Coronavirus Good News: Northside flower shops sends Pay It Forward bouquets to lift spirits

ByJalyn Henderson WLS logo
Friday, April 24, 2020

CHICAGO (WLS) -- As the stay at home order continues, Stella Grey Blooms in North Center is leaving something bright on doors steps around the city.

"Flowers make you happy, people have to have flowers," owner Sally Hayes said.

That's why Hayes is encouraging her neighbors to pay that happiness forward.

Her shop is creating out Pay It Forward bouquets, which are of anonymously sent bouquets to friends or family. Hayes said she got the idea from a fellow florist who lives in Miami.

"You send somebody flowers and you don't say who it's from," Hayes said. You write things like 'I hope these make your day' or ' I hope they brighten your day' and at the end, you just say 'Pay it forward.'"

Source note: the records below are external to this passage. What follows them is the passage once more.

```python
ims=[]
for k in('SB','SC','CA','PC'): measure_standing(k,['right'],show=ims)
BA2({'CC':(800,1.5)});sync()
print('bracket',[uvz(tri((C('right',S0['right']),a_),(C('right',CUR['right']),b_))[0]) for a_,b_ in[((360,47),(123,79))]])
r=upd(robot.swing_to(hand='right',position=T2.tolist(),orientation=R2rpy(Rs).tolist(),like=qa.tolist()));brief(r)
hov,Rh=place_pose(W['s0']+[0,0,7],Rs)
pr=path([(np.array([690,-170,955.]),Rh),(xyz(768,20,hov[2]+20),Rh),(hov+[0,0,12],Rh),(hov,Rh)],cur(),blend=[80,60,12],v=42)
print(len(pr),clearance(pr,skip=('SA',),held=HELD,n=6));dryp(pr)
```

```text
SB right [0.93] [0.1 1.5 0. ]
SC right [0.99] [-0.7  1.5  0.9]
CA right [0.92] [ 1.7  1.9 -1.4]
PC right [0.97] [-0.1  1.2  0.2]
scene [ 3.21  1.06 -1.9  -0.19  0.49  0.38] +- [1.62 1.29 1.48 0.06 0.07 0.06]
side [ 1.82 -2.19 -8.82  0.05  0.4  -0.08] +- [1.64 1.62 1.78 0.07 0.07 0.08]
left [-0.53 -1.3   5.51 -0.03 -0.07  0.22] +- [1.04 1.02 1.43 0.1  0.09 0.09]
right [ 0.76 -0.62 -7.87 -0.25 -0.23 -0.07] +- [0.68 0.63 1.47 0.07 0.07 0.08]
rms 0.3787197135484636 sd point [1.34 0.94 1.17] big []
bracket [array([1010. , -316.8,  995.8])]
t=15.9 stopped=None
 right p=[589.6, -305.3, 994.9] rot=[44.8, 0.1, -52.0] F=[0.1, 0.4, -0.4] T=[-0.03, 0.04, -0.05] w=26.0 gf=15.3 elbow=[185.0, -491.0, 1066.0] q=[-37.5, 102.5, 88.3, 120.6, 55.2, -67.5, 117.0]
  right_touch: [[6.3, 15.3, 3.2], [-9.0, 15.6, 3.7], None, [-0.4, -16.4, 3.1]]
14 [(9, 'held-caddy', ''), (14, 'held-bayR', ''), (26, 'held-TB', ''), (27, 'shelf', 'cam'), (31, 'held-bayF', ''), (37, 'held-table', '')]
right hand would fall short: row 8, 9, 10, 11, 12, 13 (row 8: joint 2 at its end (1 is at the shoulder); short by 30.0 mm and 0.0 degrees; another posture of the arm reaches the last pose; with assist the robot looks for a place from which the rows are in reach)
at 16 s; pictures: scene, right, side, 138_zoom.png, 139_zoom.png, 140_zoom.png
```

All of the bouquets are sanitized and hand-delivered.

"A lot of times I get a call of people asking who sent me this," Hayes said. "I say 'I can't tell', it's the whole process of it, it gets people reaching out to their friends and it sort of escalates from that."

When the COVID-19 crisis first started, business was slow. But the Pay It Forward flowers have helped keep Hayes and her small team busy.

"We started off with one and then it migrated into another and another and then 5 and then 25," she said.

And for that, she's grateful.

"The problem is, I don't have a Plan B. This is it," Hayes said. "I basically changed my entire store. half of my inventory is in the basement and just concentrating on flowers."

The love and support from her neighbors are also getting her through.

"Without this community, I don't think that I would still be in business right now. Clients that have been using us over the last three years have reached out asking 'how can we help', 'what can we buy'," Hayes said.

Because the front of her shop is closed to the public, Hayes wasn't able to do carry-out service. But her next-door neighbors, The Coffee Joint, agreed to help out and let her leave her flowers there for buyers to pick up.

Hayes said she's in this for the long haul. Because flowers are her life, and a pandemic-sized bump in the road, won't get in the way of her living it.

"It makes me emotional sometimes, just thinking about it. But I'm going to survive. I have to," she said.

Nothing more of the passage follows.